Maybe it’s cause I’m starting early, but the game is just going really slow. I run slow, I reload slow, my weapons are slow, the story is slow people die slow. To be honest, I’m still not sure what my main goal is.  And battle is ridiculous. It’s not like these guys are demons or zombies. They take bullet after bullet after bullet and don’t die.

fallout new vegas screenshot guy
Armor can’t protect everything

I don’t like the amnesia thing. And it’s sooooo common for that in RPGs or character creation mechanics. I’m alone all the time. I miss the old days where I had a party. Where I had a relationship to the characters instead of drop-in/drop-out like a ronin.  Your character is generic, so you can’t form a relationship based on personality dynamics.

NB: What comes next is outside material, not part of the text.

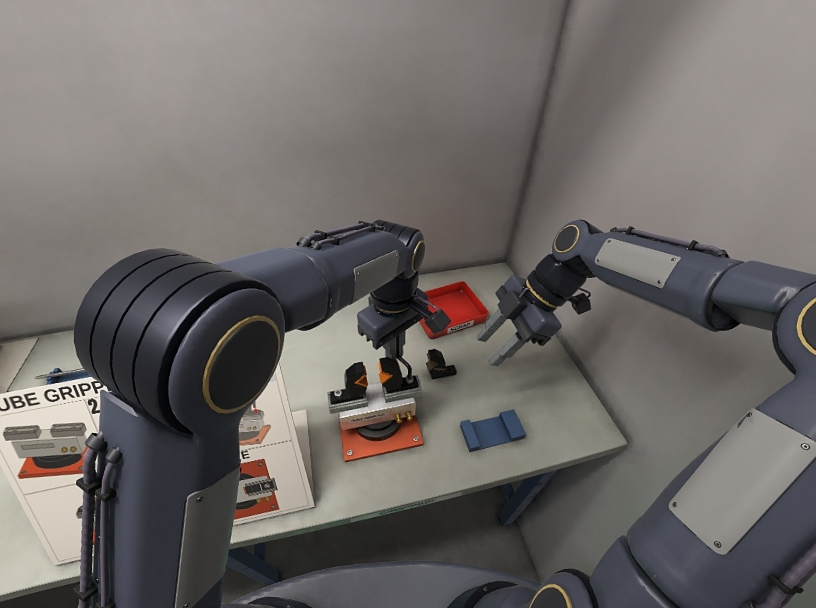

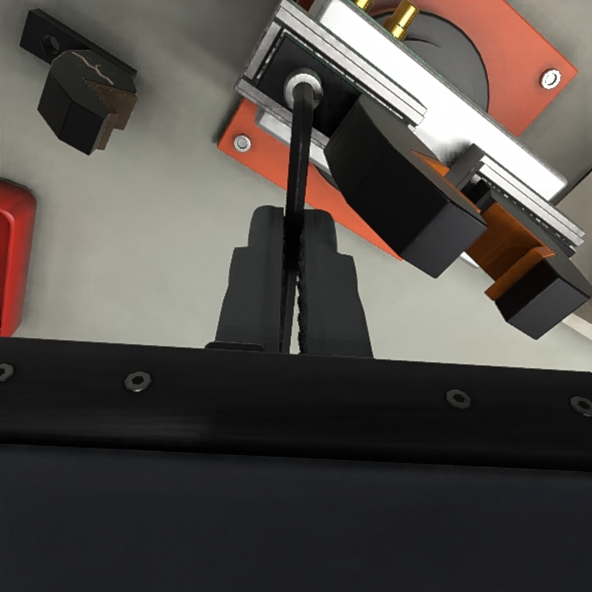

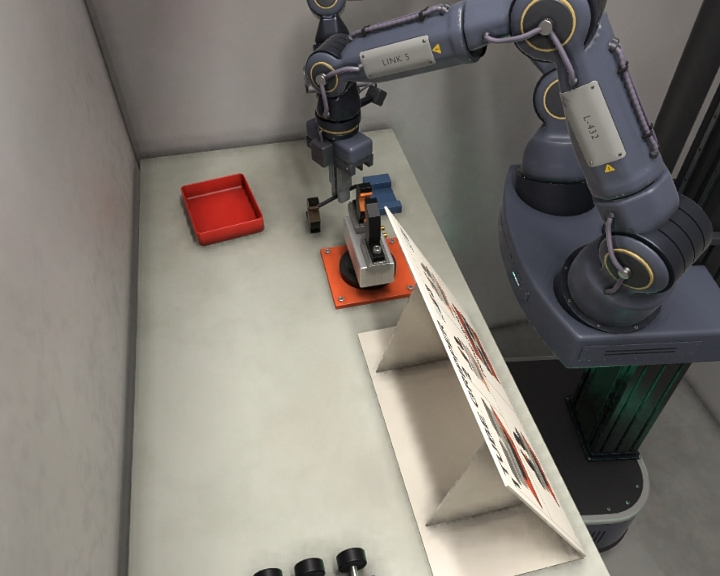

I wish it was more like Final Fantasy 7. You still had the amnesia plot, but it wasn’t like you started from zero. You had a relationship with Tifa. Through Tifa, you knew Barret. Through one of Barret’s missions, you found Aeris. And so on and so on as the adventure continued. You formed a cohesive team with characters you grew with and cared about. The characters in Fallout: NV feel like animatronic robots at Disneyworld.

fallout new vegas screenshot jukebox dog
“I… am… job…”

The dialogue has no guff because it can’t go based on your personality because you don’t have one. You can’t roleplay because the game doesn’t really change based on your attributes.  There are barter and speech attributes, but those are A) very ludodissonant (a la a Dungeon & Dragons charisma stat) and B) only for getting information. And I haven’t mentioned the bugs.  The game’s saved me from a lot of fights because animals got stuck in the ground.

fallout new vegas screenshot robot
Needs more robots

So this is a game I’m on the fence about continuing. The environment looks so blah — brown desert and more brown desert — so I have no desire to explore.  And growth/getting stronger doesn’t feel worth it.  Those are two core RPG mechanics that need to work for a game like this.  And I’m wandering around aimlessly and feeling generally weak. I’m trying to play the system, not the game.